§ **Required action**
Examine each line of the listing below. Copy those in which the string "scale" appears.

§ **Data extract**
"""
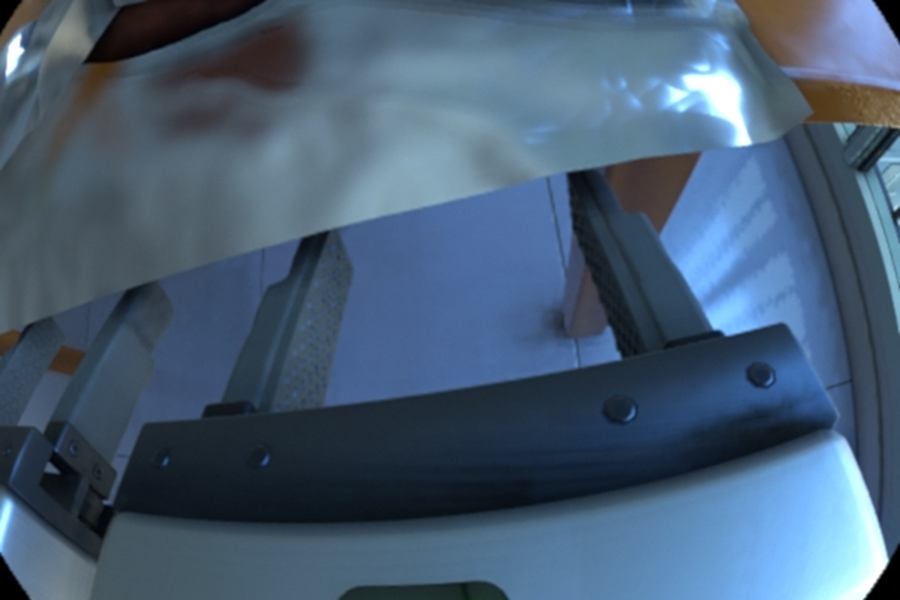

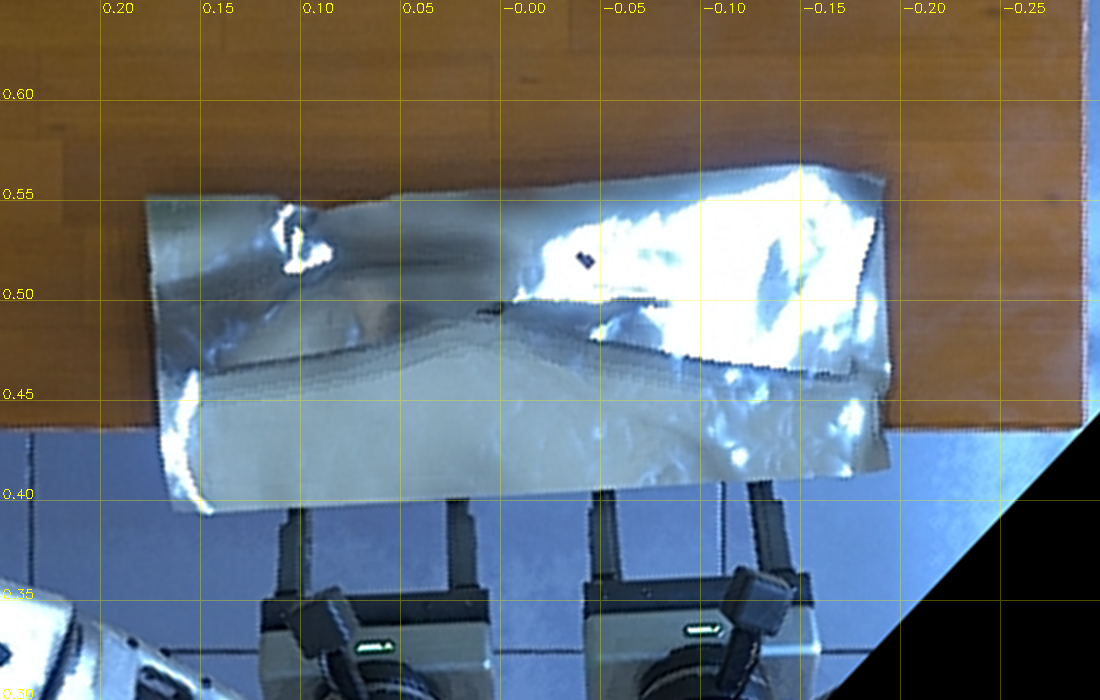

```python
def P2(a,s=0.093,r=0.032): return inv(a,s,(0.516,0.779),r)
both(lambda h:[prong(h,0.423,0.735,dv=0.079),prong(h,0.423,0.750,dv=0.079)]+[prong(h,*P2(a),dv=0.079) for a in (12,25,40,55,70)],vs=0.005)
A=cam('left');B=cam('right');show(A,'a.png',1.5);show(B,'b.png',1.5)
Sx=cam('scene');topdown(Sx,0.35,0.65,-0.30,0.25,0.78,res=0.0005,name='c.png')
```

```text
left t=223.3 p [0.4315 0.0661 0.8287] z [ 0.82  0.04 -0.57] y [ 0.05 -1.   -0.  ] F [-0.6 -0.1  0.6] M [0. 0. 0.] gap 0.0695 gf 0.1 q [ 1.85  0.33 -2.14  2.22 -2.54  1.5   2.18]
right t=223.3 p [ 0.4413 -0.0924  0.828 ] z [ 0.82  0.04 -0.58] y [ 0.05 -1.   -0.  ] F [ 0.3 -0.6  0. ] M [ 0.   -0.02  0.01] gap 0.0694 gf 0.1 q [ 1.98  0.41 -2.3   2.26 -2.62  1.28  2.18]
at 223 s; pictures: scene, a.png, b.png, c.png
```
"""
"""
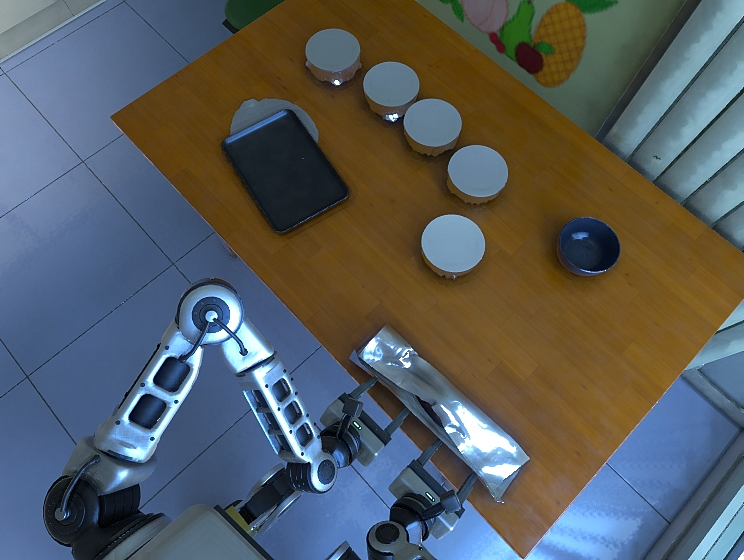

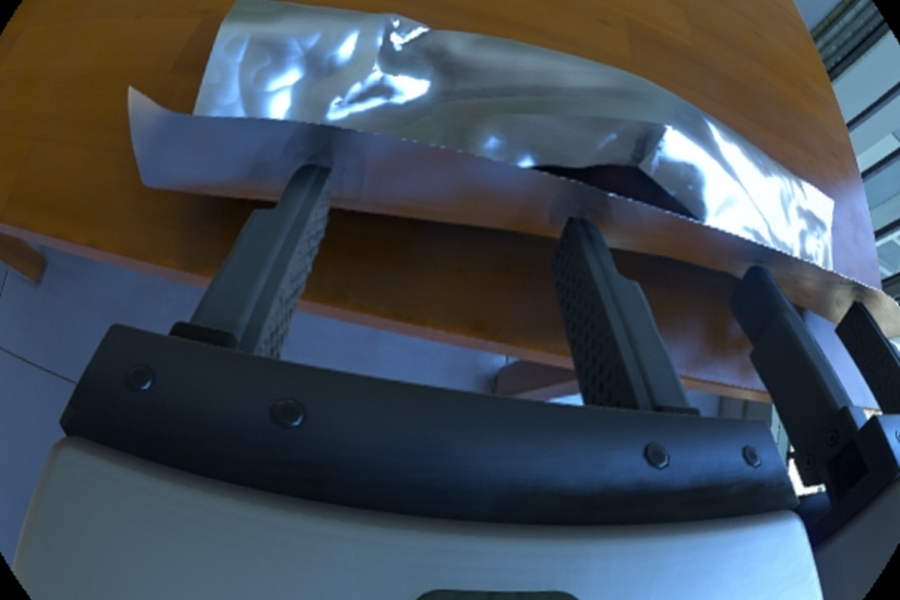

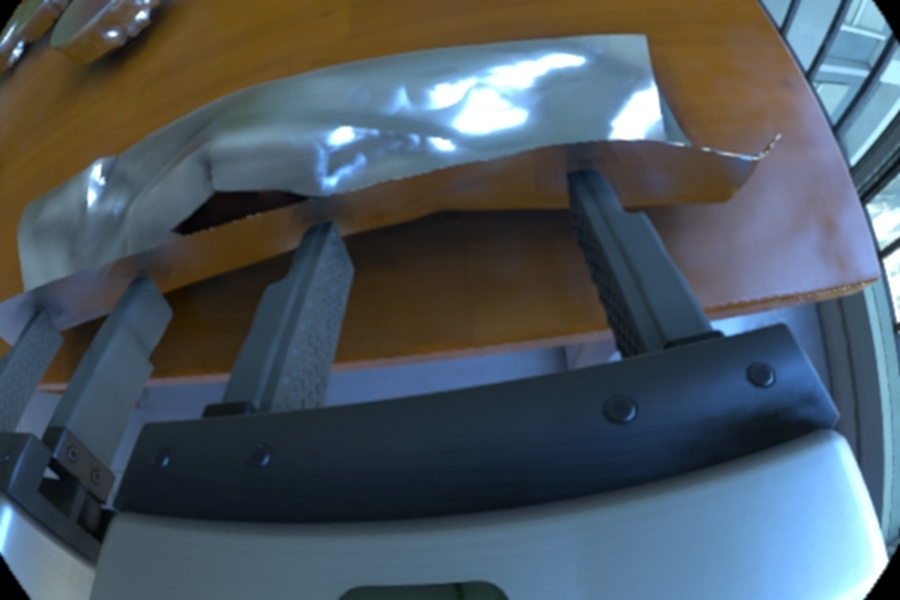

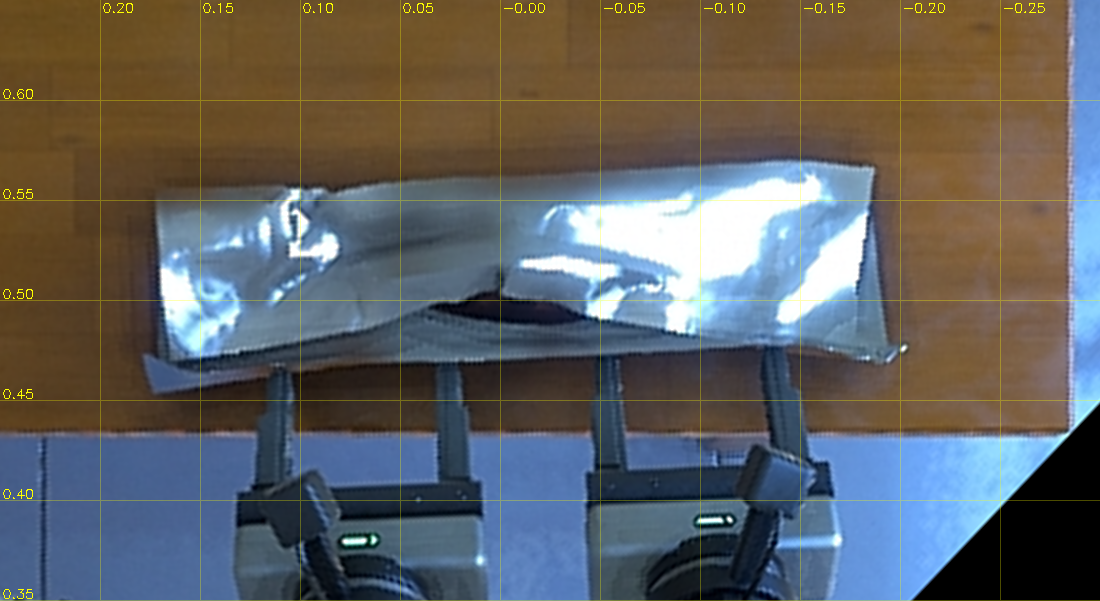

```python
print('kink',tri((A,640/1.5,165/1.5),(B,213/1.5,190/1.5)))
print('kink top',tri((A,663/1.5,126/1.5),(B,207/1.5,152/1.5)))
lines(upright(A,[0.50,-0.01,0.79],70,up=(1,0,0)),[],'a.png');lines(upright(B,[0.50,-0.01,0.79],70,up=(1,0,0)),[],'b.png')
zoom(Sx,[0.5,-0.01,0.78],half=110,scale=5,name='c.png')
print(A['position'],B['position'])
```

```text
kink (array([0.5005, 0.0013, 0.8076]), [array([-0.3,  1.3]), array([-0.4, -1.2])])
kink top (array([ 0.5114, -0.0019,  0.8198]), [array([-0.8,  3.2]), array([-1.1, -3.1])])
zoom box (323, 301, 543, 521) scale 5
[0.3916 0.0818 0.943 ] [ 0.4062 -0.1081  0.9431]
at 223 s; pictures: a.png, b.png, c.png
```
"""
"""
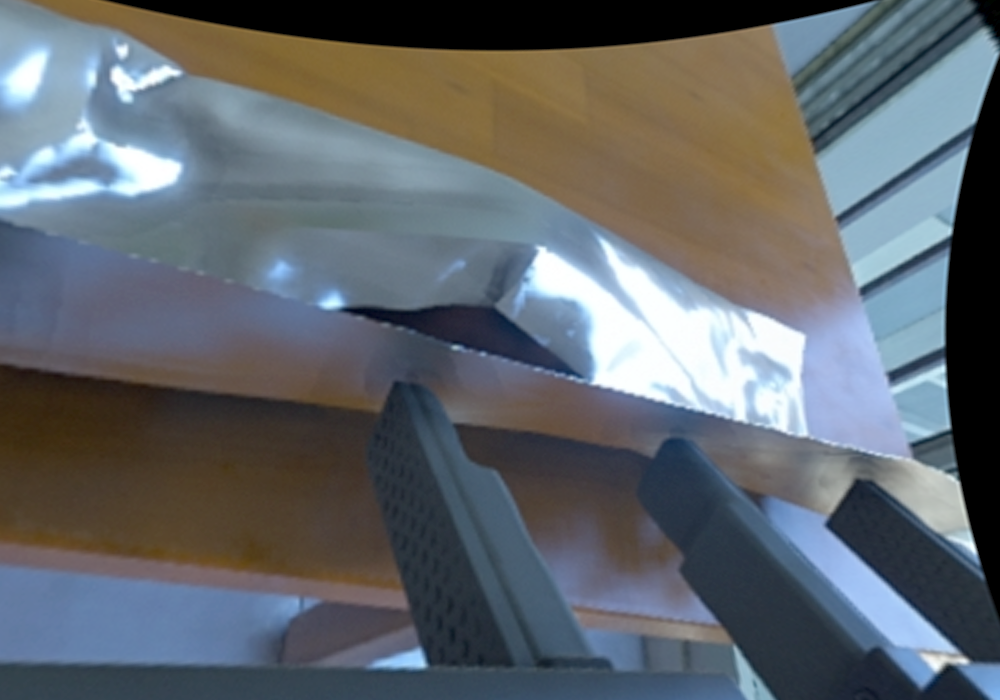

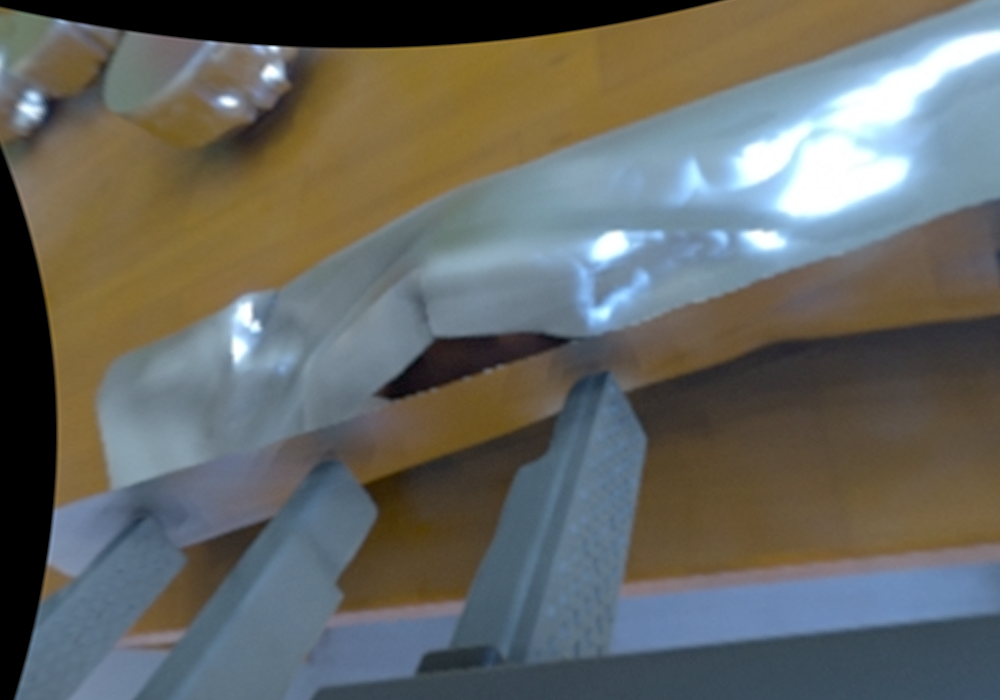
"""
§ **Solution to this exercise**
zoom(Sx,[0.5,-0.01,0.78],half=110,scale=5,name='c.png')
zoom box (323, 301, 543, 521) scale 5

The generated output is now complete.